EDITORIAL SLOPER, 2014. XI PREMIO CAFÉ 1916
Los escritores son ventrílocuos del papel y la palabra
escrita: imitan voces en cada libro, en cada historia, y son mejores
ventrílocuos cuando menos traspasa su verdadera voz, cuando la canción impostada
suena más limpia. He comenzado con esta metáfora porque creo que el caso lo
requiere. En este Claustro rojo, su
autor, Juan Vico (Badalona, 1975) ha ensayado once relatos y en cada uno se ha apropiado
de un timbre,
de un idioma y de una voz propios. Y aunque son historias
distintas un hilo común las entreteje y las comunica, haciendo de este volumen
un espacio homogéneo. Este hilo es el arte.
Como decíamos, en cada historia se narra una peripecia
distinta, ambientada en un país o en un período histórico diferente. Por ejemplo,
en el relato que da título al libro, nos hallamos ante una historia
confesional: un hombre a punto de fallecer le cuenta un terrible secreto a un
joven novicio, en una ambientación medieval que nos recuerda las intrigas de El nombre de la rosa, de Eco.
En otra historia un grupo de bohemios asisten a una sesión
de espiritismo, mientras el mundo sucumbe por la Gran Guerra.
Se aprecia una especial sensibilidad y erotismo en La espuma de los cangrejos, relato
ambientado en el Japón feudal en el que el arte y los sentimientos se
entrelazan formando un haiku narrativo de gran belleza poética.

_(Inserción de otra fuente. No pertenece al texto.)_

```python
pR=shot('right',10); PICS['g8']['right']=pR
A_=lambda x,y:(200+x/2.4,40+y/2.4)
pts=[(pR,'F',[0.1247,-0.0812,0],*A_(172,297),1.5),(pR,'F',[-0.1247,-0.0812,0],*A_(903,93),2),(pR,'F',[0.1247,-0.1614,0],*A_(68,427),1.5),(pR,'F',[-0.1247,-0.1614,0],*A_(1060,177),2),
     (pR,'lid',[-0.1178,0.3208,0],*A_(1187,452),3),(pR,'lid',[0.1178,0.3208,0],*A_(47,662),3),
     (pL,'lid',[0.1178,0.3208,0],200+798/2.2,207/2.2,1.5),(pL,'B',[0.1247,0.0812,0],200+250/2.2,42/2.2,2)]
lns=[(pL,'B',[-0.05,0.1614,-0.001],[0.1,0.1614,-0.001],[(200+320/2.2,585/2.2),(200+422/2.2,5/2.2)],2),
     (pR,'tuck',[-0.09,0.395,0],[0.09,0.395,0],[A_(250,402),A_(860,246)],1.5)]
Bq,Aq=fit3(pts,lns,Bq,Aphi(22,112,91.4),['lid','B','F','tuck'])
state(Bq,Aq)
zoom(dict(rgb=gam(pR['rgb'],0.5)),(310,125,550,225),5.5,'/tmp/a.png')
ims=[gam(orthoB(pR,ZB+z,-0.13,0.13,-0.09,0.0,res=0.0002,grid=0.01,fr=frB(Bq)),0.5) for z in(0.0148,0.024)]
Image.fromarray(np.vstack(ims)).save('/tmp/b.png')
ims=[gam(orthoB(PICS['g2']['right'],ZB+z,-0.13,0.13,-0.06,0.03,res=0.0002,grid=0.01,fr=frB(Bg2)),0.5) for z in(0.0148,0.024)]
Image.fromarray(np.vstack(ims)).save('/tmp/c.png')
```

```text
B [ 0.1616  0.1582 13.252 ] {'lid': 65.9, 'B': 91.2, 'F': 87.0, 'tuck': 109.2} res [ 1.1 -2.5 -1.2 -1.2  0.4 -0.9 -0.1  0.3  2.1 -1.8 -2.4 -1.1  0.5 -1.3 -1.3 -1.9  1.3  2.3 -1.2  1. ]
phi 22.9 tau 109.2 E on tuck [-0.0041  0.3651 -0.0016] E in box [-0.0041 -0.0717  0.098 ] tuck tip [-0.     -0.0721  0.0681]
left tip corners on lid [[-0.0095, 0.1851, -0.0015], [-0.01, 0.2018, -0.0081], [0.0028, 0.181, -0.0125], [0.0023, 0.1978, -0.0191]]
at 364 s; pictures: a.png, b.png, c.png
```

En estas historias desfilan grandes personajes. El escritor
polaco Bruno Schulz, quien tuvo un trágico final por culpa de su destreza con
el lienzo. Piranesi, ese artista que inventó el infierno surrealista antes de
que se inventara el surrealismo; un pintor barroco llamado Guido Canlassi,
cuyas obras ofrecen un erotismo inaudito para la época. O nombres más conocidos
como Rimbaud, Manet o Degas.
El arte y la muerte y la vida, al parecer, también caben en
la literatura. Y de eso habla precisamente este escueto volumen de cuentos: de
la belleza terrible, como aquel ángel de Rilke, que se esconde en el arte.
Porque, como dice uno de los personajes de uno de estos relatos, en la locura
parece haber una ‘clarividencia reveladora’.
El autor se ha valido de una mirad privilegiada, una primera
persona tímida y oblicua, que se suele esconder tras algún testigo o personaje
secundario de la narración para filtrar los acontecimientos a través de sus
emociones y de sus propias percepciones.
De este modo se nos informa de los hechos in
situ pero renunciando a centrar nuestra atención en el narrador.
Para acabar solo apuntar que estos relatos están escritos
con una prosa potente, muy cuidada, plástica y conmovedora; y a pesar de esa heterogeneidad de la que
hablábamos al comienzo, mantienen un estilo propio y un pulso firme que hacen
del conjunto, una obra unitaria.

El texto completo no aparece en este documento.